Sunday, December 17, 2006

Investment Property in Mexico

It is common knowledge that many Americans are finding that investment property in Mexico may provide an interesting option. Is buying property for sale in Mexico still a good way to reposition equity from appreciated domestic property?

Trends show older people and retirees are looking for inexpensive places to live and enjoy the rest of their lives and are finding places like Mexico very attractive. Should you be the one who sells or rents this property to Americans? Is this a good way to put some of your appreciation from your property in the United States to work? We will explore some factors for you to consider:

Overall, the appeal of owning investment property in Mexico is evidenced across the country. For example:

In the last couple of years there has been a land rush in the Riviera Maya, a small idyllic slice of Mexico's Yucatan peninsula. It is this combination of beautiful beaches (or other geographical features) with inexpensive cost of living this bringing Americans by the hundreds to this place and many others.

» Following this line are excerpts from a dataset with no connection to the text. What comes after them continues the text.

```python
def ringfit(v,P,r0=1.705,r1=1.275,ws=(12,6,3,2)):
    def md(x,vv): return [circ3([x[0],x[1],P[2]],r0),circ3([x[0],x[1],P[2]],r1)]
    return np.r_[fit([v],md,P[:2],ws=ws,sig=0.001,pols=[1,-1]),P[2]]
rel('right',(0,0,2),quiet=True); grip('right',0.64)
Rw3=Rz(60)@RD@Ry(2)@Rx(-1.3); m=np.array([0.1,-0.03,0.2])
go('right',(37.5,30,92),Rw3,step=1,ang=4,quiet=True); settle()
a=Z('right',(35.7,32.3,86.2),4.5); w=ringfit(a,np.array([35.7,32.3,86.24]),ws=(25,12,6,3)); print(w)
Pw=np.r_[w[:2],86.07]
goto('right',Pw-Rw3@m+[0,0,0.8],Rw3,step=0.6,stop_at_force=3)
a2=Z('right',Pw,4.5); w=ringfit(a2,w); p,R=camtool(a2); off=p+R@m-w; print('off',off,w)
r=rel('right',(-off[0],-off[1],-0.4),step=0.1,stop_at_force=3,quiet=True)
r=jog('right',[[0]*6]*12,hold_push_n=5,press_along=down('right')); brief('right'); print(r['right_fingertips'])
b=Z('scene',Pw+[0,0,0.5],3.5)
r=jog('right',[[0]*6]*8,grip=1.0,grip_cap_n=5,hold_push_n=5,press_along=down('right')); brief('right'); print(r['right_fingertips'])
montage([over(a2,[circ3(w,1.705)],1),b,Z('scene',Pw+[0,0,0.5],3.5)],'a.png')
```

From the long-time artists' enclave of San Miguel de Allende in the hills of central Mexico to fast-growing sports-fishing and beach communities of the Baja peninsula to Puerto Vallarta on the Pacific coast, there is plenty to lure a sun-seeking retiree.

No place has boomed in recent years like the state of Quintana Roo in Mexico's far southeast corner. Anchored by the high-rise resort destination Cancun at one end and cosmopolitan Playa del Carmen an hour to the south, Quintana Roo is the country’s fastest-growing state, with over a million residents. An estimated 1,500 to 3,000 American citizens live there more than six months out of the year, along with a few thousand more Canadians, Europeans and South Americans.

The hottest section is near Tulum, just down the beach from a massive Mayan fortress overlooking the Caribbean. While the area retains a funky 60's vibe (there's a nude beach--unusual for conservative Mexico), in the past several years some swanky hotels and real estate developments have been launched.

Indeed, with more than 70 million American baby boomers expected to retire in the next two decades, many without adequate pensions or health plans, some experts predict a vast migration to warmer--and cheaper--climates. Often, such buyers purchase a property 10 to 15 years before retirement, use it as a vacation home, and then eventually move there for most of the year. Developers are increasingly taking advantage of the trend, building gated communities, condominiums and golf courses and are selling directly to the retirees and to those wishing to hold the property as part of their real estate investment portfolio.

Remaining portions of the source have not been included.